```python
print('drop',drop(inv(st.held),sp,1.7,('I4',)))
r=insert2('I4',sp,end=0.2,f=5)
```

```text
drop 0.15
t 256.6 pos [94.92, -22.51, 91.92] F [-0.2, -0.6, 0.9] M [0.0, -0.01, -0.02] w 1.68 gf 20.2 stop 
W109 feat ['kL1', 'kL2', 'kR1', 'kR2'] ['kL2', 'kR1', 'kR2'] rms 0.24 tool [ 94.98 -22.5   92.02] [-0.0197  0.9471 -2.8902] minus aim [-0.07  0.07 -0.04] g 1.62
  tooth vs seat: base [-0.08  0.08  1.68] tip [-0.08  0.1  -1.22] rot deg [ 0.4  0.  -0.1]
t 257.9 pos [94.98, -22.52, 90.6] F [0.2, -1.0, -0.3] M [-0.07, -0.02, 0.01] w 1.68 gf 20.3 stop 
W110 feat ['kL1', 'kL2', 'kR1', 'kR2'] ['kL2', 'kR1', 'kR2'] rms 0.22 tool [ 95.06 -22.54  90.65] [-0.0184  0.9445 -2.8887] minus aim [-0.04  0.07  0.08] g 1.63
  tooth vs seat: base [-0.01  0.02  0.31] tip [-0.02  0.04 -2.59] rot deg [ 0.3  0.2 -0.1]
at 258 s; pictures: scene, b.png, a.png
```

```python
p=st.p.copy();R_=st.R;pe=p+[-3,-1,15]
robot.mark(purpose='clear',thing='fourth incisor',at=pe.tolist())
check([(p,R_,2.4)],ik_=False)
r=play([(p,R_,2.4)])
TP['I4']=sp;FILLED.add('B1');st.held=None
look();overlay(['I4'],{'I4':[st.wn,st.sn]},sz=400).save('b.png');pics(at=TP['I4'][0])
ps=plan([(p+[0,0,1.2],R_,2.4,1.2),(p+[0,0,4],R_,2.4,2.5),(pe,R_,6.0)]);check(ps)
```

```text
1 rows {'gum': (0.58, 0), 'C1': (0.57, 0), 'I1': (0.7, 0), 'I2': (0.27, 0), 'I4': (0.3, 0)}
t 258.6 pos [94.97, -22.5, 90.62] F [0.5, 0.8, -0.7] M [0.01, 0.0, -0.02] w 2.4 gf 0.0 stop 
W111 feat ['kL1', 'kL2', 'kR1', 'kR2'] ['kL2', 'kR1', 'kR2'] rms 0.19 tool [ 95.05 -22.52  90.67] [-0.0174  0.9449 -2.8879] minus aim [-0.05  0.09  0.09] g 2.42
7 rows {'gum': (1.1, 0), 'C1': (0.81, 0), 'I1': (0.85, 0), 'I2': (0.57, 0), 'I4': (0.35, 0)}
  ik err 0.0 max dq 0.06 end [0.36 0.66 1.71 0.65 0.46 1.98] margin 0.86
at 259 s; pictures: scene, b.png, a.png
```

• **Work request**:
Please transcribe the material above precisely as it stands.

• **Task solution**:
```python
print('drop',drop(inv(st.held),sp,1.7,('I4',)))
r=insert2('I4',sp,end=0.2,f=5)
```

```text
drop 0.15
t 256.6 pos [94.92, -22.51, 91.92] F [-0.2, -0.6, 0.9] M [0.0, -0.01, -0.02] w 1.68 gf 20.2 stop 
W109 feat ['kL1', 'kL2', 'kR1', 'kR2'] ['kL2', 'kR1', 'kR2'] rms 0.24 tool [ 94.98 -22.5   92.02] [-0.0197  0.9471 -2.8902] minus aim [-0.07  0.07 -0.04] g 1.62
  tooth vs seat: base [-0.08  0.08  1.68] tip [-0.08  0.1  -1.22] rot deg [ 0.4  0.  -0.1]
t 257.9 pos [94.98, -22.52, 90.6] F [0.2, -1.0, -0.3] M [-0.07, -0.02, 0.01] w 1.68 gf 20.3 stop 
W110 feat ['kL1', 'kL2', 'kR1', 'kR2'] ['kL2', 'kR1', 'kR2'] rms 0.22 tool [ 95.06 -22.54  90.65] [-0.0184  0.9445 -2.8887] minus aim [-0.04  0.07  0.08] g 1.63
  tooth vs seat: base [-0.01  0.02  0.31] tip [-0.02  0.04 -2.59] rot deg [ 0.3  0.2 -0.1]
at 258 s; pictures: scene, b.png, a.png
```

```python
p=st.p.copy();R_=st.R;pe=p+[-3,-1,15]
robot.mark(purpose='clear',thing='fourth incisor',at=pe.tolist())
check([(p,R_,2.4)],ik_=False)
r=play([(p,R_,2.4)])
TP['I4']=sp;FILLED.add('B1');st.held=None
look();overlay(['I4'],{'I4':[st.wn,st.sn]},sz=400).save('b.png');pics(at=TP['I4'][0])
ps=plan([(p+[0,0,1.2],R_,2.4,1.2),(p+[0,0,4],R_,2.4,2.5),(pe,R_,6.0)]);check(ps)
```

```text
1 rows {'gum': (0.58, 0), 'C1': (0.57, 0), 'I1': (0.7, 0), 'I2': (0.27, 0), 'I4': (0.3, 0)}
t 258.6 pos [94.97, -22.5, 90.62] F [0.5, 0.8, -0.7] M [0.01, 0.0, -0.02] w 2.4 gf 0.0 stop 
W111 feat ['kL1', 'kL2', 'kR1', 'kR2'] ['kL2', 'kR1', 'kR2'] rms 0.19 tool [ 95.05 -22.52  90.67] [-0.0174  0.9449 -2.8879] minus aim [-0.05  0.09  0.09] g 2.42
7 rows {'gum': (1.1, 0), 'C1': (0.81, 0), 'I1': (0.85, 0), 'I2': (0.57, 0), 'I4': (0.35, 0)}
  ik err 0.0 max dq 0.06 end [0.36 0.66 1.71 0.65 0.46 1.98] margin 0.86
at 259 s; pictures: scene, b.png, a.png
```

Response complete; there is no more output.